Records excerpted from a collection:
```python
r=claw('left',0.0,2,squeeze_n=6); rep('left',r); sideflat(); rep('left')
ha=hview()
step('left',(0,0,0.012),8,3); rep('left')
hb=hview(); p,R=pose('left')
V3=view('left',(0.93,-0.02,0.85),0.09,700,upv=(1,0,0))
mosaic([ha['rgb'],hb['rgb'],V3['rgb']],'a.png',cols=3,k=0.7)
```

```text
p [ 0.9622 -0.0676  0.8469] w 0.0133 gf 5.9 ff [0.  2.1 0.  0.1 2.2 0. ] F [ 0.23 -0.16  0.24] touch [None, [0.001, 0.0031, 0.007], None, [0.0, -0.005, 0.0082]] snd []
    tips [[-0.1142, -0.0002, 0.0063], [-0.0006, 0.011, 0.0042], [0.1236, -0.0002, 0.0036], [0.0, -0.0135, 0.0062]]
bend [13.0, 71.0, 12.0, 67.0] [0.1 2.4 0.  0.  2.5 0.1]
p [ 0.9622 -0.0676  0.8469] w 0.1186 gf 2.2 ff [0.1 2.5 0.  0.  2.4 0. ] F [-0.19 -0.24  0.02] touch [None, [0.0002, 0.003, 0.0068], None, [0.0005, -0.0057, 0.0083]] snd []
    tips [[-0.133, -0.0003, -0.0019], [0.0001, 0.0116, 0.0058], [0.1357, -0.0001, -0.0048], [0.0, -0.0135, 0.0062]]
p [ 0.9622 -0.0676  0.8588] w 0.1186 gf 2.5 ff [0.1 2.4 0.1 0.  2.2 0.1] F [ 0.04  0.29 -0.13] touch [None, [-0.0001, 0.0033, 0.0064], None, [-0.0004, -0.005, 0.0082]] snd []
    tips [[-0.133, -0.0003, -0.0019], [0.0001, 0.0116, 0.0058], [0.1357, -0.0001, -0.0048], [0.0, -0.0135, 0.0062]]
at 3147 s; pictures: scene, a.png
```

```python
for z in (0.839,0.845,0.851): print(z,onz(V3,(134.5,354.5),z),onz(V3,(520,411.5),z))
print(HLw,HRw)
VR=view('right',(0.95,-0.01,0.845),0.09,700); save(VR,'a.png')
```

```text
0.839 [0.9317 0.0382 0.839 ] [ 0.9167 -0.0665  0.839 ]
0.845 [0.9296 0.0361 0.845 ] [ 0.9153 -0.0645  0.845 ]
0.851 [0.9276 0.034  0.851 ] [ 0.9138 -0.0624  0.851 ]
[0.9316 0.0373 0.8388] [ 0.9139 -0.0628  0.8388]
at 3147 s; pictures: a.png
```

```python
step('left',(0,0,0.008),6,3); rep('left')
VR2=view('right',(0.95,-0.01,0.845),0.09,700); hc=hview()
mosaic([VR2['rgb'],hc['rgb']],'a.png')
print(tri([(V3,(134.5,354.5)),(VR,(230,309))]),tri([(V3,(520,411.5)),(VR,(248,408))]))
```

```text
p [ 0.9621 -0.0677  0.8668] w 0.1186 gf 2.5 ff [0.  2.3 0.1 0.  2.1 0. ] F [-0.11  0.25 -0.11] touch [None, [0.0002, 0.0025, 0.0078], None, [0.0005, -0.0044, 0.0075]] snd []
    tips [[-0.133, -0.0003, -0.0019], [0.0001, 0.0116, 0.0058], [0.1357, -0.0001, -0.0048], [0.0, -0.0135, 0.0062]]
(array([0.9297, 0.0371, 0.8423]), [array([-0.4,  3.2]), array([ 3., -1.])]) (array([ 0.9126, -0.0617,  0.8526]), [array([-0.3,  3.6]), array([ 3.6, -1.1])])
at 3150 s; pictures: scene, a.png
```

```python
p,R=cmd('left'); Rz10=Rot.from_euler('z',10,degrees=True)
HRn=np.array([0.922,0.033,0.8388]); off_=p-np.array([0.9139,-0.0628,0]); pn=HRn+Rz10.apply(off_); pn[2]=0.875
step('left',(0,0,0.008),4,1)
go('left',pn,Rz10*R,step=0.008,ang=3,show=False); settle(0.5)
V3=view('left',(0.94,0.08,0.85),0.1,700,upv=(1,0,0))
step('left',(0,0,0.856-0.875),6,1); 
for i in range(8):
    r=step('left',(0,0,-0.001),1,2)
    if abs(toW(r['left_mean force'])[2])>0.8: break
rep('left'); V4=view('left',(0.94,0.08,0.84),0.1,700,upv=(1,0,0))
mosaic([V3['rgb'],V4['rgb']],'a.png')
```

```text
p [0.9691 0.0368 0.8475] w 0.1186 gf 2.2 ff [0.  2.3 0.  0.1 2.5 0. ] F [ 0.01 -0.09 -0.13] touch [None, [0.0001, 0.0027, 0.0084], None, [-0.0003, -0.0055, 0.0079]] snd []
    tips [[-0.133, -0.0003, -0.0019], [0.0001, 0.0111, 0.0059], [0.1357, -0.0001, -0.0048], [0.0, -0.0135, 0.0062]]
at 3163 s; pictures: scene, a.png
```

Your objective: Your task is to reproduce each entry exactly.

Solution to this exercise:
```python
r=claw('left',0.0,2,squeeze_n=6); rep('left',r); sideflat(); rep('left')
ha=hview()
step('left',(0,0,0.012),8,3); rep('left')
hb=hview(); p,R=pose('left')
V3=view('left',(0.93,-0.02,0.85),0.09,700,upv=(1,0,0))
mosaic([ha['rgb'],hb['rgb'],V3['rgb']],'a.png',cols=3,k=0.7)
```

```text
p [ 0.9622 -0.0676  0.8469] w 0.0133 gf 5.9 ff [0.  2.1 0.  0.1 2.2 0. ] F [ 0.23 -0.16  0.24] touch [None, [0.001, 0.0031, 0.007], None, [0.0, -0.005, 0.0082]] snd []
    tips [[-0.1142, -0.0002, 0.0063], [-0.0006, 0.011, 0.0042], [0.1236, -0.0002, 0.0036], [0.0, -0.0135, 0.0062]]
bend [13.0, 71.0, 12.0, 67.0] [0.1 2.4 0.  0.  2.5 0.1]
p [ 0.9622 -0.0676  0.8469] w 0.1186 gf 2.2 ff [0.1 2.5 0.  0.  2.4 0. ] F [-0.19 -0.24  0.02] touch [None, [0.0002, 0.003, 0.0068], None, [0.0005, -0.0057, 0.0083]] snd []
    tips [[-0.133, -0.0003, -0.0019], [0.0001, 0.0116, 0.0058], [0.1357, -0.0001, -0.0048], [0.0, -0.0135, 0.0062]]
p [ 0.9622 -0.0676  0.8588] w 0.1186 gf 2.5 ff [0.1 2.4 0.1 0.  2.2 0.1] F [ 0.04  0.29 -0.13] touch [None, [-0.0001, 0.0033, 0.0064], None, [-0.0004, -0.005, 0.0082]] snd []
    tips [[-0.133, -0.0003, -0.0019], [0.0001, 0.0116, 0.0058], [0.1357, -0.0001, -0.0048], [0.0, -0.0135, 0.0062]]
at 3147 s; pictures: scene, a.png
```

```python
for z in (0.839,0.845,0.851): print(z,onz(V3,(134.5,354.5),z),onz(V3,(520,411.5),z))
print(HLw,HRw)
VR=view('right',(0.95,-0.01,0.845),0.09,700); save(VR,'a.png')
```

```text
0.839 [0.9317 0.0382 0.839 ] [ 0.9167 -0.0665  0.839 ]
0.845 [0.9296 0.0361 0.845 ] [ 0.9153 -0.0645  0.845 ]
0.851 [0.9276 0.034  0.851 ] [ 0.9138 -0.0624  0.851 ]
[0.9316 0.0373 0.8388] [ 0.9139 -0.0628  0.8388]
at 3147 s; pictures: a.png
```

```python
step('left',(0,0,0.008),6,3); rep('left')
VR2=view('right',(0.95,-0.01,0.845),0.09,700); hc=hview()
mosaic([VR2['rgb'],hc['rgb']],'a.png')
print(tri([(V3,(134.5,354.5)),(VR,(230,309))]),tri([(V3,(520,411.5)),(VR,(248,408))]))
```

```text
p [ 0.9621 -0.0677  0.8668] w 0.1186 gf 2.5 ff [0.  2.3 0.1 0.  2.1 0. ] F [-0.11  0.25 -0.11] touch [None, [0.0002, 0.0025, 0.0078], None, [0.0005, -0.0044, 0.0075]] snd []
    tips [[-0.133, -0.0003, -0.0019], [0.0001, 0.0116, 0.0058], [0.1357, -0.0001, -0.0048], [0.0, -0.0135, 0.0062]]
(array([0.9297, 0.0371, 0.8423]), [array([-0.4,  3.2]), array([ 3., -1.])]) (array([ 0.9126, -0.0617,  0.8526]), [array([-0.3,  3.6]), array([ 3.6, -1.1])])
at 3150 s; pictures: scene, a.png
```

```python
p,R=cmd('left'); Rz10=Rot.from_euler('z',10,degrees=True)
HRn=np.array([0.922,0.033,0.8388]); off_=p-np.array([0.9139,-0.0628,0]); pn=HRn+Rz10.apply(off_); pn[2]=0.875
step('left',(0,0,0.008),4,1)
go('left',pn,Rz10*R,step=0.008,ang=3,show=False); settle(0.5)
V3=view('left',(0.94,0.08,0.85),0.1,700,upv=(1,0,0))
step('left',(0,0,0.856-0.875),6,1); 
for i in range(8):
    r=step('left',(0,0,-0.001),1,2)
    if abs(toW(r['left_mean force'])[2])>0.8: break
rep('left'); V4=view('left',(0.94,0.08,0.84),0.1,700,upv=(1,0,0))
mosaic([V3['rgb'],V4['rgb']],'a.png')
```

```text
p [0.9691 0.0368 0.8475] w 0.1186 gf 2.2 ff [0.  2.3 0.  0.1 2.5 0. ] F [ 0.01 -0.09 -0.13] touch [None, [0.0001, 0.0027, 0.0084], None, [-0.0003, -0.0055, 0.0079]] snd []
    tips [[-0.133, -0.0003, -0.0019], [0.0001, 0.0111, 0.0059], [0.1357, -0.0001, -0.0048], [0.0, -0.0135, 0.0062]]
at 3163 s; pictures: scene, a.png
```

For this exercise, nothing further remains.